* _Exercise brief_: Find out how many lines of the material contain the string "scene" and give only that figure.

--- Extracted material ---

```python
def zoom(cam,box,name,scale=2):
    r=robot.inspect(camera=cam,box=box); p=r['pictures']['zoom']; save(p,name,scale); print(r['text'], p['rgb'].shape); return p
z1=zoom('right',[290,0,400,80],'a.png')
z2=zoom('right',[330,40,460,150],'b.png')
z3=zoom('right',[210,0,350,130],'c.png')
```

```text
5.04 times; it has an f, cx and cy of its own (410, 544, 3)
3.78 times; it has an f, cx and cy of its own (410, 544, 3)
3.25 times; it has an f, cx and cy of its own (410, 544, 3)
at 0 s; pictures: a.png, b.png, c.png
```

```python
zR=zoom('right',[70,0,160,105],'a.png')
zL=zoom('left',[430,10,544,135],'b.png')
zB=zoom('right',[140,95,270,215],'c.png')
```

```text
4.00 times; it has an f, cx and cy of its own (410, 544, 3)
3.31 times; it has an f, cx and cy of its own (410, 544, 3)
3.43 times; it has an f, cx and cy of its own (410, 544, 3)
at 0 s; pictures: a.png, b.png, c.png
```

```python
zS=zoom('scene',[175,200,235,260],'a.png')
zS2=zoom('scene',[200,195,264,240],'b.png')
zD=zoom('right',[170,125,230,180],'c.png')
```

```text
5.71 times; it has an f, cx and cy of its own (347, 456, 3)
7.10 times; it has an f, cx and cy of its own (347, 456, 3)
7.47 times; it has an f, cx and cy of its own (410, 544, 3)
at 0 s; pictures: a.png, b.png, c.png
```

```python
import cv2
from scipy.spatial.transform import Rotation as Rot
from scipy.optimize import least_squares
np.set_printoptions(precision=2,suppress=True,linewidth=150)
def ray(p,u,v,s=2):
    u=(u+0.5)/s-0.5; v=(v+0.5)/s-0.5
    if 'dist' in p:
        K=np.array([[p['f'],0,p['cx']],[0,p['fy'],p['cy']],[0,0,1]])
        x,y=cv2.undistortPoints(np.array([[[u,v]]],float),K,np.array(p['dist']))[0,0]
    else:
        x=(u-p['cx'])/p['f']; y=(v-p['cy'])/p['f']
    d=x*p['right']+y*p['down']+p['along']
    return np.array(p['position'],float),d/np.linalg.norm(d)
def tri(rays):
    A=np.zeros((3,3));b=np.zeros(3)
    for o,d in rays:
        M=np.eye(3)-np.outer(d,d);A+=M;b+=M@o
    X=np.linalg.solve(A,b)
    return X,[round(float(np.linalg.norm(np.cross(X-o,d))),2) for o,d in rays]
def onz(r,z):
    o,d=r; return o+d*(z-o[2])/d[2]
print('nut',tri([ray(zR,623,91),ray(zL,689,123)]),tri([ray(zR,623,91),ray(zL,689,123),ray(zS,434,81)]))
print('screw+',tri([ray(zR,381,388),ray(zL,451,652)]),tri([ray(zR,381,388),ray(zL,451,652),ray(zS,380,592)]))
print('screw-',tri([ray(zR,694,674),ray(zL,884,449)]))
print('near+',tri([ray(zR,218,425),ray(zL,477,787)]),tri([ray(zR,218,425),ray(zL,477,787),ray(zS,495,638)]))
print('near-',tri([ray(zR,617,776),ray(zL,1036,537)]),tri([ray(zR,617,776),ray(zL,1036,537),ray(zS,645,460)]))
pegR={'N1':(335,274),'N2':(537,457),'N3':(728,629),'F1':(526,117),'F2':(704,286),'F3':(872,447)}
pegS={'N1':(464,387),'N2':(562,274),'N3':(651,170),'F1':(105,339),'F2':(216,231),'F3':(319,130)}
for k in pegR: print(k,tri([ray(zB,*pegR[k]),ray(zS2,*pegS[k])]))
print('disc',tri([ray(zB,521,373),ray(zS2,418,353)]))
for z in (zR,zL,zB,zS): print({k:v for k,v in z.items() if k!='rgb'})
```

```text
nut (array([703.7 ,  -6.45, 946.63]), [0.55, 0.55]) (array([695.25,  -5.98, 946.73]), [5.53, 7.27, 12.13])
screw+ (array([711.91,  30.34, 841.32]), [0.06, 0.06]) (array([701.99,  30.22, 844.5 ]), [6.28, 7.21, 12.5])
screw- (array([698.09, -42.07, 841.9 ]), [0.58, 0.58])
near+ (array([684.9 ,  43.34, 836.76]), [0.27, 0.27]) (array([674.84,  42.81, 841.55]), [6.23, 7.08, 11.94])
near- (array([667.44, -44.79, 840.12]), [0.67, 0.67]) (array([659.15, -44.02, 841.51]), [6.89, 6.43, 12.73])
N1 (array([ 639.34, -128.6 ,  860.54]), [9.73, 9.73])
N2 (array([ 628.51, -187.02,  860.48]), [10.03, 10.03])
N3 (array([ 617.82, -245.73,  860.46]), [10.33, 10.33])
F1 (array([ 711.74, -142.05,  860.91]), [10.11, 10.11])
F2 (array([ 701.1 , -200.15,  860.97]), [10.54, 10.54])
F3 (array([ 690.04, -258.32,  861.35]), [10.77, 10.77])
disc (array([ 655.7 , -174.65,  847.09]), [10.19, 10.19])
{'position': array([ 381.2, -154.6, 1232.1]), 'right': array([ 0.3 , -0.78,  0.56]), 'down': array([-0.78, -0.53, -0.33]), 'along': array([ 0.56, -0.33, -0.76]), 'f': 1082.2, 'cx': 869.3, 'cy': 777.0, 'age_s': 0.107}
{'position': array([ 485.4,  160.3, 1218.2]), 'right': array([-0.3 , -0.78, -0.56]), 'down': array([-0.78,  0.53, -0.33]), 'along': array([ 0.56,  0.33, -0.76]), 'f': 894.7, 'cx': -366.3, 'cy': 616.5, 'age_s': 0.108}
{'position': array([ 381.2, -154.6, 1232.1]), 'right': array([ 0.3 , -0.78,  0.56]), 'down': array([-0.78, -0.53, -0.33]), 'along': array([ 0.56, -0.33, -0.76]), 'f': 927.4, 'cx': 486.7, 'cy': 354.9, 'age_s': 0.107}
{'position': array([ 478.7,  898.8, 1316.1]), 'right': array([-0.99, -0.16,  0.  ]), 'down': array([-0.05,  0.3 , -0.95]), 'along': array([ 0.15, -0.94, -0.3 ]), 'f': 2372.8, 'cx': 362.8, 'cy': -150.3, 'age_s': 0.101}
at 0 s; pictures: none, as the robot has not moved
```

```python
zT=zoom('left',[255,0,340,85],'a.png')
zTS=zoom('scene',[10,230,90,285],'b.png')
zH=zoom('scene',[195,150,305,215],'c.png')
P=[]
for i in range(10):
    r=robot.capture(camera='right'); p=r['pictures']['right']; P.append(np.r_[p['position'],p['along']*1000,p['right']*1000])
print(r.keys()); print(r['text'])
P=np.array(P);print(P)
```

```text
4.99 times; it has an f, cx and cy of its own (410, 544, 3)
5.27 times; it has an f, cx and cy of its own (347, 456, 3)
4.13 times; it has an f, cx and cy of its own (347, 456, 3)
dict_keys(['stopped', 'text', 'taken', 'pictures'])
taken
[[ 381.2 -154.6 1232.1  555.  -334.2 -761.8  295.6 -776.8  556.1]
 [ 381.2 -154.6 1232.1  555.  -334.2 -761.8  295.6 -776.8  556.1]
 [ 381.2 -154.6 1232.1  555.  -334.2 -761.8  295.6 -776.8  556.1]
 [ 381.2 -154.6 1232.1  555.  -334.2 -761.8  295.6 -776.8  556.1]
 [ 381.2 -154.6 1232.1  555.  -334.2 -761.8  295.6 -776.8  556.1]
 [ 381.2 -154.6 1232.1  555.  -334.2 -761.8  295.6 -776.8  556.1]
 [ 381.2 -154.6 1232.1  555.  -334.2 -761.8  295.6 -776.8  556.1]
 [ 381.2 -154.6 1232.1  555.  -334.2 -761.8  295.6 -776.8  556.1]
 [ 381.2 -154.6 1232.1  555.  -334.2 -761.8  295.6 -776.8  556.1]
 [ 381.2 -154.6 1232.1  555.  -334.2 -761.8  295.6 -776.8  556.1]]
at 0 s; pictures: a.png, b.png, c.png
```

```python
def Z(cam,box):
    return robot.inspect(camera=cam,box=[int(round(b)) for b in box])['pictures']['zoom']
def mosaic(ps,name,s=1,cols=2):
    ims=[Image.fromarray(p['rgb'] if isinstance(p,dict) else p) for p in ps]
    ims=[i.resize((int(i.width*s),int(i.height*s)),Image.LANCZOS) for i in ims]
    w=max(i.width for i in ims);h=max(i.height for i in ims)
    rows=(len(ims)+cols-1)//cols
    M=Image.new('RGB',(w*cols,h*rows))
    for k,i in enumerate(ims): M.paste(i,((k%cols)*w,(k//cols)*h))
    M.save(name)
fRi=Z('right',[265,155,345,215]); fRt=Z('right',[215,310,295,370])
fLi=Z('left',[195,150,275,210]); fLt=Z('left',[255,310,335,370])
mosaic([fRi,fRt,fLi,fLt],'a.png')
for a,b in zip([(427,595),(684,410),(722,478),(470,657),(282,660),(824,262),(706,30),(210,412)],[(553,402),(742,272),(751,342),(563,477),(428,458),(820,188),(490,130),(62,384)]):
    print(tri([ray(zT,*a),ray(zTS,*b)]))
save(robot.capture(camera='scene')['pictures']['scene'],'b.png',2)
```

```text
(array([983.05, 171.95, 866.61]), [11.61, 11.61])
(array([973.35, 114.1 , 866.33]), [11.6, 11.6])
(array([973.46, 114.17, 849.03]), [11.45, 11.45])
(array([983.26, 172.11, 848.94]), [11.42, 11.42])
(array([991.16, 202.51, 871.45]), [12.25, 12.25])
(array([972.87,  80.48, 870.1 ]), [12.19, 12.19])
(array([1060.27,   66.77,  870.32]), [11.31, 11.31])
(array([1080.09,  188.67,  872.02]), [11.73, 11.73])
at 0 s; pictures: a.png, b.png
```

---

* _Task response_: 5